Synthesis

 
Primary cutaneous melanoma arising de novo does occur in prepubescent children, even those who are younger than one year of age. The neoplasm usually is very thick at the time of biopsy, an indication that it grows very rapidly, an inference that is strengthened by the presence of many mitotic figures, some of them discernible in the lower part of the neoplasm, even at the base of it. Hardly ever is the diagnosis of melanoma in a child 10 years of age or younger suspected clinically. At scanning magnification, the silhouette of each of the melanomas in our series is distinctive, different from melanoma seen usually in postpubescents, the chief attributes of it being vertical orientation, diffuse infiltration throughout the dermis, and involvement, often extensively, of the subcutaneous fat (Table 6). A melanoma that occurs in a child may be confused easily histopathologically with a Spitz's nevus, particularly when biopsy of it is superficial and a specimen is small and/or thin.
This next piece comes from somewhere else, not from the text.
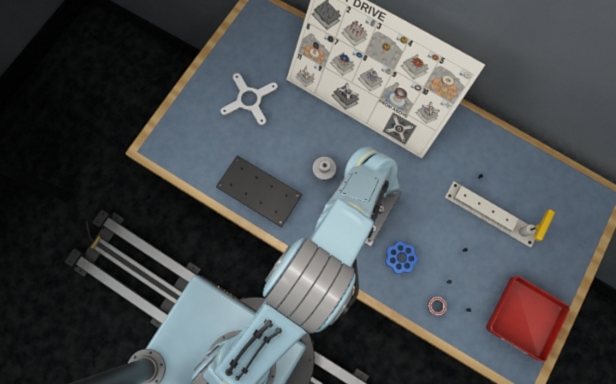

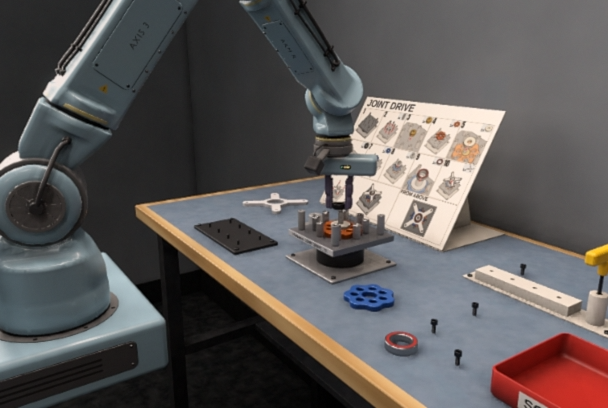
A competent, reflective histopathologist is reluctant to make a diagnosis of melanoma in a child; the odds are that a vertically-oriented melanocytic neoplasm in a child that is vexing histopathologically is a Spitz's nevus rather than a melanoma, but diagnosis is not governed by odds—it is determined by criteria that work. The difficulty in diagnosis is compounded if only the upper part of the lesion is sampled by biopsy; it may be impossible in that circumstance to distinguish with surety between those two neoplasms of such different biologic natures. It is the uppermost part of a melanoma in a child that most closely resembles a Spitz's nevus histopathologically, a pitfall that must be borne firmly in mind if egregious errors are to be avoided. Findings that enable a correct diagnosis of melanoma in a child usually reside below the uppermost part of the neoplasm.
 
By applying criteria established for differentiation histopathologically of melanoma from Spitz's nevi, an accurate diagnosis of melanoma in a child can be made. It cannot be emphasized too strongly, however, that a diagnosis of melanoma never should be changed to Spitz's nevus simply because of the age of a patient. In the ultimate analysis, diagnosis of melanoma, whether in a child or in an adult, is predicated on morphologic findings and not on age.
 
Melanomas in prepubescent children grow much more rapidly as a rule than melanomas in adults, but they behave biologically like melanomas in adults in the sense that they have capability to generate widespread metastases and to result eventually in death. Equally important for a histopathologist is to eschew scrupulously a prefix to a diagnosis of Spitz's nevus, like "atypical" and "malignant." Those prefixes serve only to obscure and confuse. Moreover, several of the melanomas in prepubescent children in our series, all of which metastasized, were diagnosed erroneously as "atypical Spitz's nevus," and several others as Spitz's nevus, unmodified.